According to these above findings, this study first presented a typical taxi bench test involving three types of driving cycles: cruising driving, acceleration and deceleration and the composite driving cycle including these two cycles before. All of the three cycles were predetermined to simulate vehicle driving patterns under different operational modes. Based on the test results, the average fuel consumption and emissions (i.e. CO2, CO, HC, and NOx) rates on cruising pattern were obtained, and also with the mean fuel consumption and emissions in the acceleration and deceleration driving cycles. Based on driving cycles and combing the GPS data collected to generate different driving trajectories of taxis, the model of vehicle fuel consumption and emissions based on reconstruction of driving trajectory was proposed and modified. Finally, according to the simulation experiment and test in the field, the model accuracy and applicability was examined.
Experimental method
Objective
This study aims at proposing an approach to estimate the vehicle energy consumption and emissions based on the GPS trajectory data. Supported by highway traffic test field offered by the Ministry of Transport of China, the bench test experiment was first conducted to obtain vehicle fuel consumption and emissions in different driving cycles: cruising driving, acceleration and deceleration and the composite driving cycle including these two. Fuel consumption and emissions (CO2, CO, NOx, HC) as well as instantaneous speed and travel distance can be acquired every second by vehicle emissions testing system (VETS). According to test results of cruising and acceleration and deceleration driving cycles, models estimating taxi fuel consumption and emissions based on driving trajectory reconstruction were established. Finally, the model accuracy was calculated based on the composite driving cycle test.

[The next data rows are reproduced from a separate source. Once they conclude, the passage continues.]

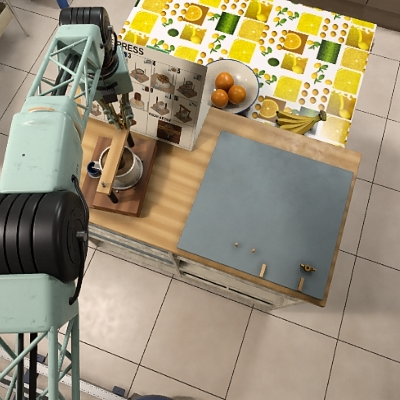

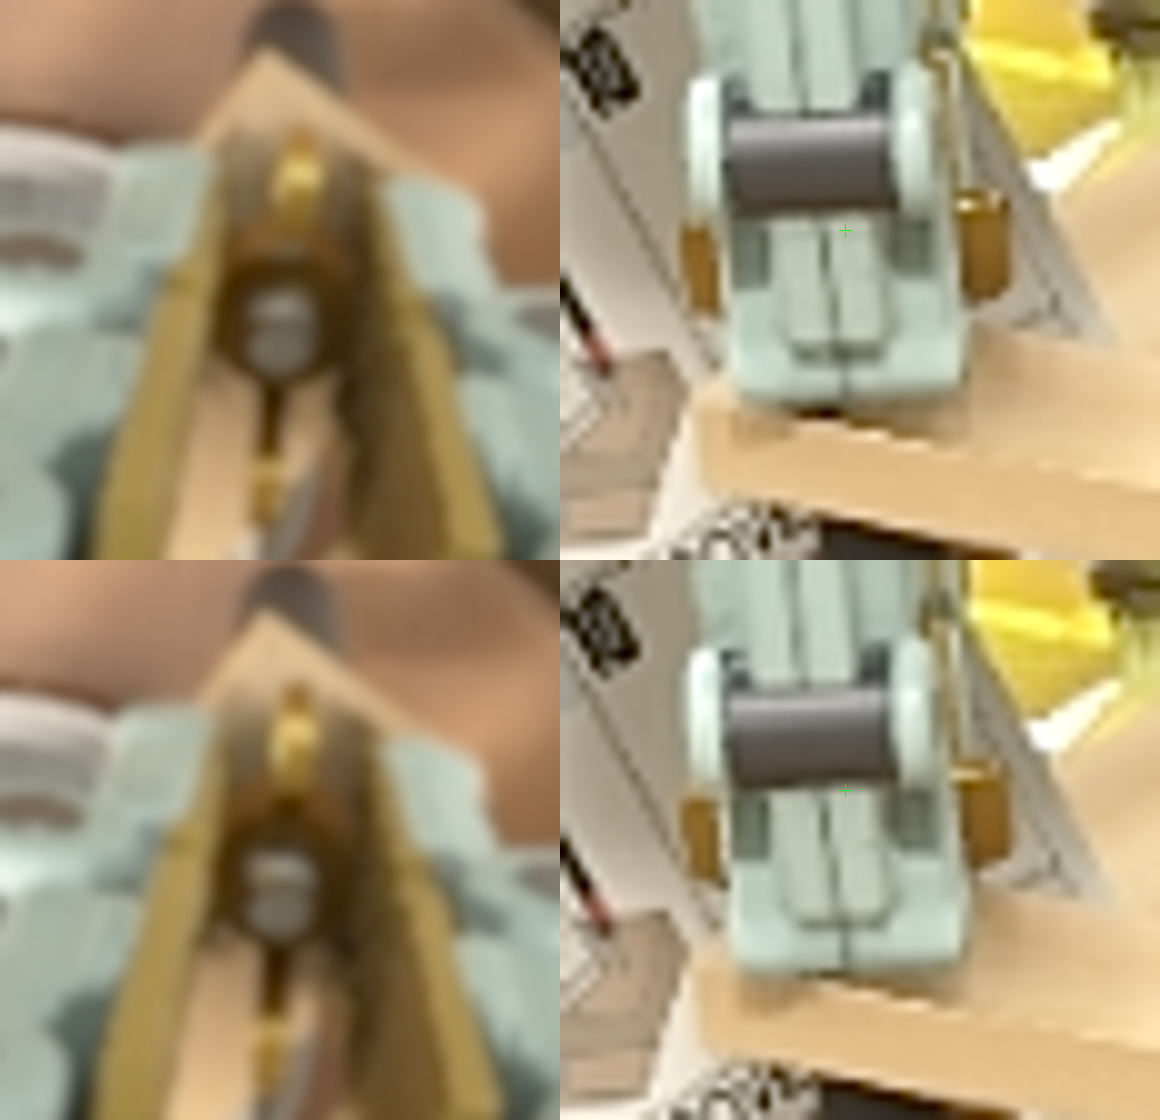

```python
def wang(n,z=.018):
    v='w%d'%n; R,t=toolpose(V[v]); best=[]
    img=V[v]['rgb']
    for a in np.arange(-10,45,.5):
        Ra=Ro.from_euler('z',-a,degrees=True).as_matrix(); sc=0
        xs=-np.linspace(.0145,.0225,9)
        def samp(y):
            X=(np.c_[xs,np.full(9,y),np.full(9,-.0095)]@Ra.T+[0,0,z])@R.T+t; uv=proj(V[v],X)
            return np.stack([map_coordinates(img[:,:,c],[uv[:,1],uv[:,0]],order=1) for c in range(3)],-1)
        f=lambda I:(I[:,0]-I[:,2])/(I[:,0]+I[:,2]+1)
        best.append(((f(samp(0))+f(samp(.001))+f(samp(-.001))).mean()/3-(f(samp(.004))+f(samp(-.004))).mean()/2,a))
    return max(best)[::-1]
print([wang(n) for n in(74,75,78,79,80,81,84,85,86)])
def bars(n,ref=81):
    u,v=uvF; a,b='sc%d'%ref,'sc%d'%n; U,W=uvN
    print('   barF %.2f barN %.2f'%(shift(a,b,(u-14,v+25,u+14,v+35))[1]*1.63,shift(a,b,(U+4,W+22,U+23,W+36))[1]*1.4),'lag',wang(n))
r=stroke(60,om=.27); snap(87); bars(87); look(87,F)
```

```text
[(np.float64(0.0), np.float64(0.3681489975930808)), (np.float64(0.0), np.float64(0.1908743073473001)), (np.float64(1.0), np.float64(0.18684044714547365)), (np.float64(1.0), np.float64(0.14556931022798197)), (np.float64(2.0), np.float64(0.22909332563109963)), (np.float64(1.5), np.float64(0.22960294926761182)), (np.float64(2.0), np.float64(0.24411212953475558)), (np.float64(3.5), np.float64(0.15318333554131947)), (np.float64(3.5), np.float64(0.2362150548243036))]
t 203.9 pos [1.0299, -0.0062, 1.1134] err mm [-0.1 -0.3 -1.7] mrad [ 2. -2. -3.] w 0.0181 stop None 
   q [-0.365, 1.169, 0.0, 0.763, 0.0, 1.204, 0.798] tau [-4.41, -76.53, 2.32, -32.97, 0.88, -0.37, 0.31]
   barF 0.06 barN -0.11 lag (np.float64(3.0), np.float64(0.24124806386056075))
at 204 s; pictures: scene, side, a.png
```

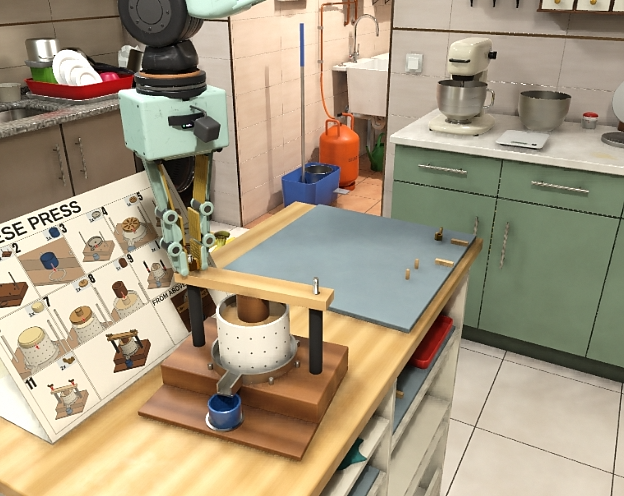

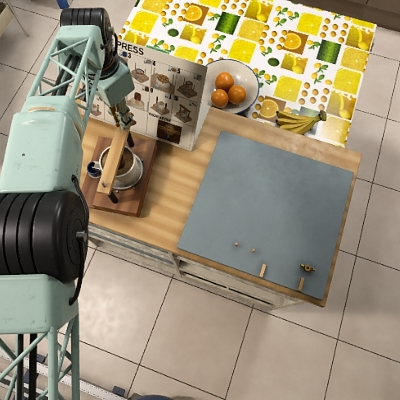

Experimental designs and procedures
The experiments were conducted at Energy Testing Center of Motor Transport Industry of Ministry of Transportation, which is supported by the Ministry of Environmental Protection of China. The fuel consumption and emissions were tested on the VETS. This test system includes a 48-inch rolling drum produced by German company Schenck and an AMA-2000D emissions analyzer produced by the German company Pierburg. Through the exhaust gas analyzer, the emission values of CH, CO, and NOx were recorded at intervals of 1 s in the process of driving, and the instantaneous fuel consumption could be calculated based on carbon balance methods. 17
A Hyundai Elantra taxi was chosen as the testing vehicle in this study because of its typicality in Beijing. The testing vehicle type is BH7162AY with 1.6 L engine. The vehicle age is 5 years. According to the standard fuel consumption guided in Ministry of Industry and Information Technology of the People’s Republic of China, the fuel consumption in urban conditions is 10.7 L/100 km while is 7.6 L/100 km in comprehensive conditions. 18
In Beijing, the speed limits are ranged from 30 to 120 km/h on different roadways in urban areas. Usually, the taxi driving speed is less than 95 km/h in urban conditions. Therefore, the testing speed was limited to 0–95 km/h.

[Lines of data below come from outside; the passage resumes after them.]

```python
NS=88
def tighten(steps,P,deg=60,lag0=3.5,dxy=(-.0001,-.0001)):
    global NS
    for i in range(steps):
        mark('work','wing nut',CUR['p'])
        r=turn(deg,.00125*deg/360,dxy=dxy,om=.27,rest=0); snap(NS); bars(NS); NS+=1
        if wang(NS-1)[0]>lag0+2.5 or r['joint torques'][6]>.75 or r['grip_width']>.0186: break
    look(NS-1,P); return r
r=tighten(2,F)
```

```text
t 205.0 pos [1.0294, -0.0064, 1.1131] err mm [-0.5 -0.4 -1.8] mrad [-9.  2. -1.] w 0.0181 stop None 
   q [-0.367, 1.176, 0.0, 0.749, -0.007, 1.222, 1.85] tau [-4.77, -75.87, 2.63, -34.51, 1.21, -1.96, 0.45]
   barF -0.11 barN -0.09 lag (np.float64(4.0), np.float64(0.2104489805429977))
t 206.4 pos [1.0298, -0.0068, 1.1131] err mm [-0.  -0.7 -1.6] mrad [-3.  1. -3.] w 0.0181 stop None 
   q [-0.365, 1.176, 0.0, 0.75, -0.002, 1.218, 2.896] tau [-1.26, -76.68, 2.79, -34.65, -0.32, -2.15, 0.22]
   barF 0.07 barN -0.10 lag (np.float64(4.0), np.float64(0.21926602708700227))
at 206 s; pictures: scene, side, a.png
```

Before formal test, the taxi was kept at idling for 20 min to make fuel consumption and emissions remaining at stable level. The formal test was designed to consist of three parts: cruising driving cycle test, acceleration and deceleration driving cycle test, and composite driving cycle test. These three driving tests were conducted sequentially and the engine was always alive during the interval between each test.
Cruising driving cycle
In the cruising driving cycle in the formal test, the taxi accelerated to 90 km/h gradually. In the process of cruising, the taxi kept a constant speed for 20 s when speed reached to 5, 10, 20, 30, 40, 50, 60, 70, 80, and 90 km/h. Then, the taxi was decelerated from 90 km/h to 0 km/h with the similar procedure and kept for 20 s at the corresponding speed. After these two stages, the whole cruising driving cycle was finished. To obtain stable and reliable raw data as much as possible, two same cruising driving cycles were applied for this test (i.e. the cruising test including cycles 1 and 2 in Figure 1). The total time for the cruising driving test was 1027 s. The time-speed trajectory for cruising driving test is shown in Figure 1.

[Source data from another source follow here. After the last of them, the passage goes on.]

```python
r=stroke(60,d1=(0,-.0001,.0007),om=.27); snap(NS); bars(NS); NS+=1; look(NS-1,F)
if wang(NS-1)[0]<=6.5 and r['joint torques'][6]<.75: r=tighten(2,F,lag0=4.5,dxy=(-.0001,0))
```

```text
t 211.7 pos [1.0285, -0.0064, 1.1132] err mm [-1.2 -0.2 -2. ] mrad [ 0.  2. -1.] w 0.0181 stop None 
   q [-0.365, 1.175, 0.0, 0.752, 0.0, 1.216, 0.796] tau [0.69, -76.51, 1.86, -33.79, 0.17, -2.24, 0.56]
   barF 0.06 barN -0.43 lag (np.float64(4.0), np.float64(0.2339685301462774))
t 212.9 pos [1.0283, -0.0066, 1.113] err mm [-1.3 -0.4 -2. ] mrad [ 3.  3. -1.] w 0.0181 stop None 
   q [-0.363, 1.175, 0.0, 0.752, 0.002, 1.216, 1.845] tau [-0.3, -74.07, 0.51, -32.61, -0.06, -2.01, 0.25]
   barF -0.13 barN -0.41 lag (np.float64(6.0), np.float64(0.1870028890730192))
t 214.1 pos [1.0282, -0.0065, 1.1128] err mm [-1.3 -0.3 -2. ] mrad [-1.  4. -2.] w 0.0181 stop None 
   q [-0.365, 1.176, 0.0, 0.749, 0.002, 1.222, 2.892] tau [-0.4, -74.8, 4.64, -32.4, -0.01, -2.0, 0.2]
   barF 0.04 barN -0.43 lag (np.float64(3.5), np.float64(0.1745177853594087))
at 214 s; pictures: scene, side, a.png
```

Example of time-speed trajectory of cruising driving cycle.
Acceleration and deceleration driving cycle
After cruising driving cycle, the test vehicle was kept idling for 2 min. Then, the taxi continuously accelerated from 0 to 90 km/h and then decelerated from 90 to 0 km/h in turn. After finishing these two stages, an acceleration and deceleration driving cycle was completed. Considering the randomness and diversity of driving behaviors, the acceleration and deceleration driving test was divided into three groups and each group has different values of acceleration and deceleration. For group 1, the acceleration was 1 m/s2 and the deceleration is −1.4 m/s2. While for groups 2 and 3, the acceleration was 0.8 and 0.6 m/s2, and the deceleration is −1.4 and −1 m/s2, respectively. For each group, it was conducted three times in every acceleration and deceleration driving cycle. For the whole driving test, a total time of 727 s was spent. The time-speed trajectory of acceleration and deceleration driving cycles is shown in Figure 2.

Time-speed trajectory of one acceleration and deceleration driving cycle.
Composite driving cycle
To verify the accuracy of fuel consumption and emissions model proposed in our current study, the composite driving cycle tests were conducted and included three kinds of time-speed trajectories. According to the guidance in the vehicle emission standard of the People’s Republic of China Level III (i.e. Level III emission standard in European Union), 19 the average operating speed is 19 km/h in light-vehicle emission tests in urban conditions. While combing with the mean driving speed from the GPS data of taxi, the average operating speeds in our study are set 29, 19, and 8 km/h, respectively. Every kind of composite driving cycle was repeated three times, and the total costing time was 1037 s. Time-speed trajectories of these three test groups are shown in Figure 3.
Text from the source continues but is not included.